J.D. settled on the couch, opened Waiting for Godot and studied his lines. He’d finally agreed to it because he wanted the class to notice him, notice that he was breathing the same air as they were in the same overheated classroom; he hoped the scene would be funny, and he found he liked yelling insults at Dawn Martinelli. Earlier in the week, though, when they were supposed to be rehearsing their scene, Dawn Martinelli had stared out the window and wouldn’t cooperate.

“What’s the matter with you?” he asked.

“I decided to stop talking so much. I’m trying to cultivate a sense of mystery.”

“Well, you’ll still be weird and boring.”

“I’m not boring,” she said mildly.

“No,” he agreed. Boring wasn’t one of her flaws. “But this is required talking.”

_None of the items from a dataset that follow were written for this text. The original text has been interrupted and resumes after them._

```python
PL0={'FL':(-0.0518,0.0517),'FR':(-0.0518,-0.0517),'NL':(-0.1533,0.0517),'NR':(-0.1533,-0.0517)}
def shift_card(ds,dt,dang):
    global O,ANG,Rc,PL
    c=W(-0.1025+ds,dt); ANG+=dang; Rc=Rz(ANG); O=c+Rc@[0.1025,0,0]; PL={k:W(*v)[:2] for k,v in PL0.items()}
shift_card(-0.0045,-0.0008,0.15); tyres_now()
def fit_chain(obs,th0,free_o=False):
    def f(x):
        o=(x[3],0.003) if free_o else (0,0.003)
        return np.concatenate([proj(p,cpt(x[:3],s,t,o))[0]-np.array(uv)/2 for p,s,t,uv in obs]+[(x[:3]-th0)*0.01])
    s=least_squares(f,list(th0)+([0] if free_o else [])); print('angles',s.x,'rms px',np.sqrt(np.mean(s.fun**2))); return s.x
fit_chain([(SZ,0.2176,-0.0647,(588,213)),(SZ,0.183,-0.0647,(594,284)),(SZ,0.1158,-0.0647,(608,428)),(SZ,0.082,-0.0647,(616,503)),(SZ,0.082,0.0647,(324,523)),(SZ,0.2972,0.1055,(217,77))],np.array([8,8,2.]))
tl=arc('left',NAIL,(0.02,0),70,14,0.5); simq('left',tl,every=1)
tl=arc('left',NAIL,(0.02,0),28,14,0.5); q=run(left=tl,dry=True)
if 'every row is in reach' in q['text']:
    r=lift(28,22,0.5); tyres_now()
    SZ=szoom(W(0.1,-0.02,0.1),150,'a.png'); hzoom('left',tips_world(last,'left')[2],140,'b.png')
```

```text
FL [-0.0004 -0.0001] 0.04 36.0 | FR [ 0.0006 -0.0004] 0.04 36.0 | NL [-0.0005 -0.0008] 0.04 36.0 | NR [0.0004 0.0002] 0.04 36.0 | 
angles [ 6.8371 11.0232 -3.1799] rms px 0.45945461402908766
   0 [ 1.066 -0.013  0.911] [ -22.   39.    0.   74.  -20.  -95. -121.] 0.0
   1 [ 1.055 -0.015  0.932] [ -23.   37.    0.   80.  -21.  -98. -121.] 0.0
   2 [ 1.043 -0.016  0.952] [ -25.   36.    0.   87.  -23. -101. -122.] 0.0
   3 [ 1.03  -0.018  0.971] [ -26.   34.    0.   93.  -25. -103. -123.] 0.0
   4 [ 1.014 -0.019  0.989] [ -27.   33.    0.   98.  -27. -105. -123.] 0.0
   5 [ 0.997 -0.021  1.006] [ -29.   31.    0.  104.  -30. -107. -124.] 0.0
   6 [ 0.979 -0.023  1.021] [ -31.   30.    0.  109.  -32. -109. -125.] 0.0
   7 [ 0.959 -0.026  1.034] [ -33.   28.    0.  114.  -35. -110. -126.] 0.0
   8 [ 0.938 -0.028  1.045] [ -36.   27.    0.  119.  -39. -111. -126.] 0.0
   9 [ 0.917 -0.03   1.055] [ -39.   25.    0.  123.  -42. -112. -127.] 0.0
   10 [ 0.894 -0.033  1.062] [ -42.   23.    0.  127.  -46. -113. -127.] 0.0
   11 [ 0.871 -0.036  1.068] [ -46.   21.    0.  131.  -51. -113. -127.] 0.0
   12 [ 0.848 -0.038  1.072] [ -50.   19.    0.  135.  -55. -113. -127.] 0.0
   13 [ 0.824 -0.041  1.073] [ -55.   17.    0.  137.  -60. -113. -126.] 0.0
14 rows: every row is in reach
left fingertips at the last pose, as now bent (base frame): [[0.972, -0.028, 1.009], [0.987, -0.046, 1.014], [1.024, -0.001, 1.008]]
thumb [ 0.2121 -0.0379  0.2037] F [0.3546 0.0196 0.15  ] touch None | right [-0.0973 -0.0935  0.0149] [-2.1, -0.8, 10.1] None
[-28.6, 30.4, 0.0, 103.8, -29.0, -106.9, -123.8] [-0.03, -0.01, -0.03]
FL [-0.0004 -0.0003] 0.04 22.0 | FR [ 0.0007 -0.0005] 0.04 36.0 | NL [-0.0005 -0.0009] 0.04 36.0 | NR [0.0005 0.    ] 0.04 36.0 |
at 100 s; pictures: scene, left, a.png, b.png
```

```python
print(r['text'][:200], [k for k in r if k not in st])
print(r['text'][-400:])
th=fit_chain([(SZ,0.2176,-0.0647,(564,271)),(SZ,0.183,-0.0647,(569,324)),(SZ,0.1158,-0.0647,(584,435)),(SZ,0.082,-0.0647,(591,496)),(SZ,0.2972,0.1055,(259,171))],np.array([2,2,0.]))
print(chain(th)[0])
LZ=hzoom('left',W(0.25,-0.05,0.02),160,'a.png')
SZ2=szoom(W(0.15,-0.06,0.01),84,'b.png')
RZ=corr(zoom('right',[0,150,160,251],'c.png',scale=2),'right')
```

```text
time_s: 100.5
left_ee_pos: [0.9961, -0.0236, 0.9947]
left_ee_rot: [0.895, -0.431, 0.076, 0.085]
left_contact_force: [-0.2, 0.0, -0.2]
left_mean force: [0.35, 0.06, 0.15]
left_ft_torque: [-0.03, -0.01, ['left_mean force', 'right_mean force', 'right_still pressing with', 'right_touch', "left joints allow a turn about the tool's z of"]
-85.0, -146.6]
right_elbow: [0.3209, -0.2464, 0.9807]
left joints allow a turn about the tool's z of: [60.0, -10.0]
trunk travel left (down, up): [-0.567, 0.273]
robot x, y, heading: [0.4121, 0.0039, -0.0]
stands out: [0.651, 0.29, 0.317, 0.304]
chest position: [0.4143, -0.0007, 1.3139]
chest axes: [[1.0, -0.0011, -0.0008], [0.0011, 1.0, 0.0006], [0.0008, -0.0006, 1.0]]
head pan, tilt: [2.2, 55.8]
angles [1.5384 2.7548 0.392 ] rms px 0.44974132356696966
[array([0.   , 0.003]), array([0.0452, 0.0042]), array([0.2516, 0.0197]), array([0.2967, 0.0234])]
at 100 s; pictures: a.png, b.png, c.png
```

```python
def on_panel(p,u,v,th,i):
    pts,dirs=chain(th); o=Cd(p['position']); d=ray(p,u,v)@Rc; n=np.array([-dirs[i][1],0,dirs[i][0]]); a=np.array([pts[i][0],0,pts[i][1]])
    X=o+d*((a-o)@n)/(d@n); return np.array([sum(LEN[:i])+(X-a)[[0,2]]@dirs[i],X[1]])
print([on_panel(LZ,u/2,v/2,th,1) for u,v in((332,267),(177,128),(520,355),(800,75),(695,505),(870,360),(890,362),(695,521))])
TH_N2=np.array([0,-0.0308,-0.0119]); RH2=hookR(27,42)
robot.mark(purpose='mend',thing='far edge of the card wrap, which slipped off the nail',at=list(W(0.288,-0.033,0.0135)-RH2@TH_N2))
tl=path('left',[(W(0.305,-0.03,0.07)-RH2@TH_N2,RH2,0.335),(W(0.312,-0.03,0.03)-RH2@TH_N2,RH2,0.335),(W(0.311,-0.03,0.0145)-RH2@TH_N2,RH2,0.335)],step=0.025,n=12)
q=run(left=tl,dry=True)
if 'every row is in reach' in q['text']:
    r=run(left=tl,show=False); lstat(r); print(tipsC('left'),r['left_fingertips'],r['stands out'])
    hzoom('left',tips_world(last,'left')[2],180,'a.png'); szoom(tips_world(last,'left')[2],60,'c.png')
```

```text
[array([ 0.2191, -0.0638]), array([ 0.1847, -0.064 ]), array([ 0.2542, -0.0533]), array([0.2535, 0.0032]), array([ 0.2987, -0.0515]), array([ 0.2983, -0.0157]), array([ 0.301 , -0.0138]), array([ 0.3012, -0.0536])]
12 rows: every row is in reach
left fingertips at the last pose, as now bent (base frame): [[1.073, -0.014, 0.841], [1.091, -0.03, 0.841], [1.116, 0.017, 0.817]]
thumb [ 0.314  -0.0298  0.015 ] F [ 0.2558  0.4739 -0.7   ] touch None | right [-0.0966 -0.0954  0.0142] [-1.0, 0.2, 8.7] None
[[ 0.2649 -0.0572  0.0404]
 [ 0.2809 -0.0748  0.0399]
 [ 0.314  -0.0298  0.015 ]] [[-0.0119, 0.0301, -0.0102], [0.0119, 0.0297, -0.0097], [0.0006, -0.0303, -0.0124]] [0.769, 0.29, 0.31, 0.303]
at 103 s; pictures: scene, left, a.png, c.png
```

Dawn pointed to one of the groups. “They’re doing The Effects of Gamma Rays on Man-in-the-Moon Marigolds.”

“Who?”

“You don’t know a thing about art, do you?” she said, leaning her fat head close to him and scowling.

“Get out of my face,” he said, inching his desk away.

“You are so blah,” she said, lightly, almost musically. “There’s not one thing about you that’s memorable. You could disintegrate right now and not one person in this room would notice.”

He felt himself get warm, could feel his face reddening. They seemed to instinctively know things about each other that he wished they didn’t know. “I take it back,” he said, as easily as he could. “You are boring.” But he could see they’d both gotten under one another’s skin, and for the rest of the week they spent third period drama class alternately rehearsing their lines and saying terrible things to each other.

Now just looking at the lines made his heart sink. He didn’t know what to make of high school, where he walked the halls like a phantom. He closed his eyes for a moment and then looked over at the Allard girls, who were watching him expectantly. They smiled, looked down into their coloring books, and then looked up again.